From the December 2021 issue of Apollo. Preview and subscribe here.

In January 2021, a portrait of a young man by Sandro Botticelli sold at Sotheby’s New York for $92m, a new record for the artist’s work. The dashing sitter of this painting, which dates to the late 1470s or first half of the 1480s, is an embodiment of clear-eyed, well-dressed youth, cut from the same crushed velvet cloth as that poster boy of Botticelli’s Florence, Giuliano de’ Medici. His golden-brown hair hangs to his shoulders, framed in a window of serene blue sky . So far, so Botticellian. Yet in his hands, this handsome young man presents us with a small roundel, a gilded fragment. His long fingers grasp the panel, steadying its shining circular frame on his fictive ledge that separates his world from ours. This painting within the painting presents another head-and-shoulders portrait of sorts, painted some 140 years earlier by the Sienese artist Bartolomeo Bulgarini (fl. 1337–78). This balding saint, sporting a long, forked greying beard, extracts one hand from his grey-blue robes to give us a two-fingered gesture of silence – the 15th-century equivalent of a finger to the lips.

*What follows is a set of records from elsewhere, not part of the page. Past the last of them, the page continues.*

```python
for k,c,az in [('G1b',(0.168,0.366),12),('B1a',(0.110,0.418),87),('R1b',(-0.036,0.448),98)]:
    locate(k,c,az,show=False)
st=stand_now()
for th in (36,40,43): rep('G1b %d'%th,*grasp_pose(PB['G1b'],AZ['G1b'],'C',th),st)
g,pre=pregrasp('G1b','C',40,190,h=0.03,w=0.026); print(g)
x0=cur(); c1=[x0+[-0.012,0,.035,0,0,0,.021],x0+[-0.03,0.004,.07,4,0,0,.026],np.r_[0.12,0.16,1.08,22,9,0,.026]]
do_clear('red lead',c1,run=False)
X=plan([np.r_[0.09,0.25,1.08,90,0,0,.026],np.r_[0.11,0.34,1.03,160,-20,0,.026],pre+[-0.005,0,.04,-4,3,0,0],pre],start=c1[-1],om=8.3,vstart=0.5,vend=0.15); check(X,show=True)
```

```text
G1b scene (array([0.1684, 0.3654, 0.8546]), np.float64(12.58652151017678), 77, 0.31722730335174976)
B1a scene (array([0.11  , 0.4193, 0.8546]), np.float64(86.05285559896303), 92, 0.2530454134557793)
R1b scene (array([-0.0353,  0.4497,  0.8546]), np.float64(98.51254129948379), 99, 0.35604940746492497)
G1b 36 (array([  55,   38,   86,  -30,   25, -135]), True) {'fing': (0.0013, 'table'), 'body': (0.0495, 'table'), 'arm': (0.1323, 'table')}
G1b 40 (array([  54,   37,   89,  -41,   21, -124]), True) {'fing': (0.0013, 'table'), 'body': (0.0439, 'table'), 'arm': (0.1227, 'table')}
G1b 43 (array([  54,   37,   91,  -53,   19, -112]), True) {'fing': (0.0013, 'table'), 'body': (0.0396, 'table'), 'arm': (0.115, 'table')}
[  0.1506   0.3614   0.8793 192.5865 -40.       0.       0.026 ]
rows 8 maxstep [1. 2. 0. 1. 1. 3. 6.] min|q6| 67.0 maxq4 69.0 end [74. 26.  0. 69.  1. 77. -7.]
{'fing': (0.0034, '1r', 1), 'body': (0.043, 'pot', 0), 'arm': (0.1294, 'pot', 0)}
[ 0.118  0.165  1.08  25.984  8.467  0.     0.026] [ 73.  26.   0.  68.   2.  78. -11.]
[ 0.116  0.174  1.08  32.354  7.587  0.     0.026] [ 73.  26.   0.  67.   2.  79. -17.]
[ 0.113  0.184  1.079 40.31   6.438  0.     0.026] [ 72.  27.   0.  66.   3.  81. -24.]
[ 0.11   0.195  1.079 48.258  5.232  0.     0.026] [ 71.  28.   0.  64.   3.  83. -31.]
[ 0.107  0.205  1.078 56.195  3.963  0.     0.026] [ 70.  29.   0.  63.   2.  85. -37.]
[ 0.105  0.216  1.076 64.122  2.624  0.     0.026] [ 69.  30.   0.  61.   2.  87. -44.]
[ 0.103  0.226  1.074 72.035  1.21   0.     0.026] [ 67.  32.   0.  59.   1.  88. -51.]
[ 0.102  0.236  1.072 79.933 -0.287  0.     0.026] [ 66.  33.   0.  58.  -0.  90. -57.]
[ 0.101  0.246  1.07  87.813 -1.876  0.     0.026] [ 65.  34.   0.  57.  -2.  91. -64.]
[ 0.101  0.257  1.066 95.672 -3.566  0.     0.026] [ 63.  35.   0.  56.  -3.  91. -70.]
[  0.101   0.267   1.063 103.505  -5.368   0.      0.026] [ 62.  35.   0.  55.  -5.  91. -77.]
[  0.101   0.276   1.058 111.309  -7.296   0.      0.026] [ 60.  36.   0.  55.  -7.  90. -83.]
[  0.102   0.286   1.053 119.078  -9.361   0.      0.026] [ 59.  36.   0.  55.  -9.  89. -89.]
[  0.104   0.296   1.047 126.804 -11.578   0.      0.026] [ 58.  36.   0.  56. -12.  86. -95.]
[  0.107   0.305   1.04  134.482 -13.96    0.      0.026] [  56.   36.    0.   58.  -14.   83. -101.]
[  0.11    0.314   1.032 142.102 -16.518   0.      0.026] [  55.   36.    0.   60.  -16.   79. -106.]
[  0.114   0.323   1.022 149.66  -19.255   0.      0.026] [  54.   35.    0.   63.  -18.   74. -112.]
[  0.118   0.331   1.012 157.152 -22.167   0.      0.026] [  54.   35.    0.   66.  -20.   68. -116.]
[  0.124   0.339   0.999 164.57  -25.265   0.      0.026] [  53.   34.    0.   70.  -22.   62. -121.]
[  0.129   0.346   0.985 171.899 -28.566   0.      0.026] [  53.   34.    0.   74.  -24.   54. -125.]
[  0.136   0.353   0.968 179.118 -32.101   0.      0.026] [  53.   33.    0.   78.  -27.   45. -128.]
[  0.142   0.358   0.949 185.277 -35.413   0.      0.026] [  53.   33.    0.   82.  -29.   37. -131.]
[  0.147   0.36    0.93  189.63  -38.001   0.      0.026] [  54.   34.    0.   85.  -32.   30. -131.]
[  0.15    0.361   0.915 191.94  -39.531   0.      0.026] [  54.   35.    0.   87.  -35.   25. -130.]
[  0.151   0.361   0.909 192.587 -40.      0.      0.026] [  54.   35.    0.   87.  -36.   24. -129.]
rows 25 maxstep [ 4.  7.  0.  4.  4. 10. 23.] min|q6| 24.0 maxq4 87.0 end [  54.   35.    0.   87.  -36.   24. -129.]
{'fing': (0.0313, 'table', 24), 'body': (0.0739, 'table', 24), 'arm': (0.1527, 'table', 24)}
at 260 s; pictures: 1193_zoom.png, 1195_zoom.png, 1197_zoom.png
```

Portrait of a Young Man Holding a Roundel (late 1470s–mid 1480s), Sandro Botticelli. Private collection

Portrait of a Young Man Holding a Roundel (late 1470s–mid 1480s), Sandro Botticelli. Private collection Photo: courtesy Sotheby’s

The question of how these two paintings came together is a matter of some debate. Is the roundel original to Botticelli’s conception of this portrait? If so, it may well have held particular significance for the sitter or his family. Botticelli’s portrait of 1474 of a man holding a pastiglia medal of Cosimo de’ Medici is the only other surviving example in the artist’s oeuvre of a show and tell, proclaiming friendship, loyalty or devotion, with the subject holding up an object for our inspection. Any original inscription identifying Bulgarini’s saint has long been lost or removed. However, a fragmentary gabled panel of another balding bearded figure, which was offered and then withdrawn from sale at Sotheby’s in New York in 2014, may provide a clue. This panel, with its figure dressed in similar blue-grey robes and proffering the same two-fingered gesture, contains the cut-off traces of a red-lettered scroll, which would have once identified him as an Old Testament prophet. We might surmise that Bulgarini’s balding saint is the same silent figure.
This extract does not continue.